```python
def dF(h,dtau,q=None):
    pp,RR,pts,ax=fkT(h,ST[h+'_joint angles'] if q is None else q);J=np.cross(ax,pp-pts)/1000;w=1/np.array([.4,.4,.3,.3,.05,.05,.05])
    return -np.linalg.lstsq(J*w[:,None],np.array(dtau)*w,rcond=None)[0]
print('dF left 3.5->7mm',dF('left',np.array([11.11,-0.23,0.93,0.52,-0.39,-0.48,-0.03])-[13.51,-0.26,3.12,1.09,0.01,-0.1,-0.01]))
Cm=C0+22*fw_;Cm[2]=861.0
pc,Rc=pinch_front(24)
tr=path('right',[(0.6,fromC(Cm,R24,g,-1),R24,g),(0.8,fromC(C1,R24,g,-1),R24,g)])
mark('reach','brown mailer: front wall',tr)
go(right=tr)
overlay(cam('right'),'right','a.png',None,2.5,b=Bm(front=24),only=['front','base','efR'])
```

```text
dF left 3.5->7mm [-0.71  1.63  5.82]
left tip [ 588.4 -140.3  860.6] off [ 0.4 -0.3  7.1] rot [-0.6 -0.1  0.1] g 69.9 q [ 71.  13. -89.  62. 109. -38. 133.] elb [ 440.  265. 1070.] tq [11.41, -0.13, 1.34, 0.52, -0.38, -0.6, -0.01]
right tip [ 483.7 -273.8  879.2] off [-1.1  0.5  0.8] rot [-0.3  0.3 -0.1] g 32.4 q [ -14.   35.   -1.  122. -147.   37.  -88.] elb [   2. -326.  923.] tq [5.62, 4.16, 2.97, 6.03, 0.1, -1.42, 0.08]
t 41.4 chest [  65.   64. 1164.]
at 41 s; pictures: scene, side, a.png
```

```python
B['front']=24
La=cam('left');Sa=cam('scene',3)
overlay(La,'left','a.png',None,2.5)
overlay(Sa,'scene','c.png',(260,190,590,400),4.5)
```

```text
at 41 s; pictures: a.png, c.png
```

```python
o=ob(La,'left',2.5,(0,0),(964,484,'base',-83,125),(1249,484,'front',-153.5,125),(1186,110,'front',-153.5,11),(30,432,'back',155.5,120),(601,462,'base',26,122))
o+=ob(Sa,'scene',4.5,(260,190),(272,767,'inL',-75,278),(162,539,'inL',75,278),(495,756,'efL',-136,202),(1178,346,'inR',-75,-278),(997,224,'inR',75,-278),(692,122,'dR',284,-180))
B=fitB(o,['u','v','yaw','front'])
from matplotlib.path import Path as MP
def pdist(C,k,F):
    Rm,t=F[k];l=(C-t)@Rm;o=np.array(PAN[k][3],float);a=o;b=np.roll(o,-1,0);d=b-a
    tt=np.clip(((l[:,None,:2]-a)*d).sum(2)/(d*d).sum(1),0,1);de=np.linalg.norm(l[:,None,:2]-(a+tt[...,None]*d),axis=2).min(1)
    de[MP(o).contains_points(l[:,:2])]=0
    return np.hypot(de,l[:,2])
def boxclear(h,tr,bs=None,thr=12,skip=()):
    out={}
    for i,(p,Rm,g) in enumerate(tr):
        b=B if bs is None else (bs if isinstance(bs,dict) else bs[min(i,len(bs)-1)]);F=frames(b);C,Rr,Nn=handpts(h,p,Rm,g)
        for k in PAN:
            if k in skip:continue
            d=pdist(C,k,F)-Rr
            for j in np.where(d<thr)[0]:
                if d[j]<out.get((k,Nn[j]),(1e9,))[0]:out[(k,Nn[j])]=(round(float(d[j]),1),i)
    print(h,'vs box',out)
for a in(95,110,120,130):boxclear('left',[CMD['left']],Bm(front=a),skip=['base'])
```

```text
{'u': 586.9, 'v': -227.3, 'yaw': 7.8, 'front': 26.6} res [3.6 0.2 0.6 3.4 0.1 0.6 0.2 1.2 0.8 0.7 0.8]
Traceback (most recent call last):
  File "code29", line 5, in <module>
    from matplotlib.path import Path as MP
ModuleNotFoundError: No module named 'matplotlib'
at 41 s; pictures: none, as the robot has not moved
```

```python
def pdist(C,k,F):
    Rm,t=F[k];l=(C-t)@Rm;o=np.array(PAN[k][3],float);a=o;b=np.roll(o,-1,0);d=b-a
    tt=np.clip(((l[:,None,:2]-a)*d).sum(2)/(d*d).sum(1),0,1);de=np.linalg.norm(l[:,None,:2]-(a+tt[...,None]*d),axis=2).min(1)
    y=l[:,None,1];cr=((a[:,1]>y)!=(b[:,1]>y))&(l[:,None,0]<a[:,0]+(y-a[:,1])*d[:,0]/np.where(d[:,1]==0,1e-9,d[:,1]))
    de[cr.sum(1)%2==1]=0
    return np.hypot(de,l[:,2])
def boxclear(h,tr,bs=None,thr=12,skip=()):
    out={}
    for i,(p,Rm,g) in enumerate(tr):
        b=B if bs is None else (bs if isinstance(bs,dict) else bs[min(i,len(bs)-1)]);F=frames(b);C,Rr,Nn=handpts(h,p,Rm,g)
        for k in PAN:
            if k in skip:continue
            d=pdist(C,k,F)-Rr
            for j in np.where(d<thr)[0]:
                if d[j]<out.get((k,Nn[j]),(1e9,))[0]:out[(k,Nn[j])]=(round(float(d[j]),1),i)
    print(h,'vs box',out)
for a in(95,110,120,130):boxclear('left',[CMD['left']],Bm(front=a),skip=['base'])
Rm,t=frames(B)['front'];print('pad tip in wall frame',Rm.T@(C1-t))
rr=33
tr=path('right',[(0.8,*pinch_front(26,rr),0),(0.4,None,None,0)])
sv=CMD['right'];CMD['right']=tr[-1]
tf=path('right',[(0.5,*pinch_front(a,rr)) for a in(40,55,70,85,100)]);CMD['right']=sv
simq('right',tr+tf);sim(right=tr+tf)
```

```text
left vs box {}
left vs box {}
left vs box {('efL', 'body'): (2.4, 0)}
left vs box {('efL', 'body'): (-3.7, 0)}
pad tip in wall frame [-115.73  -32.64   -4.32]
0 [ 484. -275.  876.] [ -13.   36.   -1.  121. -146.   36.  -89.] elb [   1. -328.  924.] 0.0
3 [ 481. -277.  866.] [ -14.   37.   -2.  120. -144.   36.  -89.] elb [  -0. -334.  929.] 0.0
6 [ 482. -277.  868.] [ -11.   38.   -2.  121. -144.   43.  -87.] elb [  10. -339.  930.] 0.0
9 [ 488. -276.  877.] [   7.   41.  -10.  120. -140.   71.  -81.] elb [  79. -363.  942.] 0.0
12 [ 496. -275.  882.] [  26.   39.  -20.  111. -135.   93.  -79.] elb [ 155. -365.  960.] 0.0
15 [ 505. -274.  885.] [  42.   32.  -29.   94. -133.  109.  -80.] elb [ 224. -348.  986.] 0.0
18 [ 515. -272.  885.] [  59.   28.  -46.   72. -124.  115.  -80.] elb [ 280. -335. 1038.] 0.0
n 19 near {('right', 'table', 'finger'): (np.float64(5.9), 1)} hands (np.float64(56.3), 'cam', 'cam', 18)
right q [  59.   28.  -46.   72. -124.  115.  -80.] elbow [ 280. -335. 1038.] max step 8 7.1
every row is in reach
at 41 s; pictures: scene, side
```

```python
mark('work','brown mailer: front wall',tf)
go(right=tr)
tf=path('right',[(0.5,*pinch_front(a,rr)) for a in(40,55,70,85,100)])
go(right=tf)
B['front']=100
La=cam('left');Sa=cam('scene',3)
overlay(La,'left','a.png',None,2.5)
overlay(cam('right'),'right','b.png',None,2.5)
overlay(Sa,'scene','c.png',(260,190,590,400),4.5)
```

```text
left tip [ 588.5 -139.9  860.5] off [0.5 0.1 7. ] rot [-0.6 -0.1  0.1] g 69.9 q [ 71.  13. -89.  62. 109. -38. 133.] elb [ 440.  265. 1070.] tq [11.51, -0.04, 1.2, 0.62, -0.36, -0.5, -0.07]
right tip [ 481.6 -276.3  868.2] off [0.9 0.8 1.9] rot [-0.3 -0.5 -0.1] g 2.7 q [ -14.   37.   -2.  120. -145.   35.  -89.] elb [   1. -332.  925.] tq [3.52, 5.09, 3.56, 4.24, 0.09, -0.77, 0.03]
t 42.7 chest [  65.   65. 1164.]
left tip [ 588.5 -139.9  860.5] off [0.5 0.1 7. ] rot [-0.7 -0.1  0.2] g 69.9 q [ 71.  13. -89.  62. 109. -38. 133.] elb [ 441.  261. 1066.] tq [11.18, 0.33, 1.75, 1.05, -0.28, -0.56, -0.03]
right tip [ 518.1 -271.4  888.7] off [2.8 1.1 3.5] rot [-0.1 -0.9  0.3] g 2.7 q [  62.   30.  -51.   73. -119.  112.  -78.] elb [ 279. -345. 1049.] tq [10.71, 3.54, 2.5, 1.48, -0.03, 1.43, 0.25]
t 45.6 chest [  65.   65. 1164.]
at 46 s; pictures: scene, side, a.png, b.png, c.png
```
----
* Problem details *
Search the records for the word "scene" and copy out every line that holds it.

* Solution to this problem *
at 41 s; pictures: scene, side, a.png
La=cam('left');Sa=cam('scene',3)
overlay(Sa,'scene','c.png',(260,190,590,400),4.5)
o+=ob(Sa,'scene',4.5,(260,190),(272,767,'inL',-75,278),(162,539,'inL',75,278),(495,756,'efL',-136,202),(1178,346,'inR',-75,-278),(997,224,'inR',75,-278),(692,122,'dR',284,-180))
at 41 s; pictures: scene, side
La=cam('left');Sa=cam('scene',3)
overlay(Sa,'scene','c.png',(260,190,590,400),4.5)
at 46 s; pictures: scene, side, a.png, b.png, c.png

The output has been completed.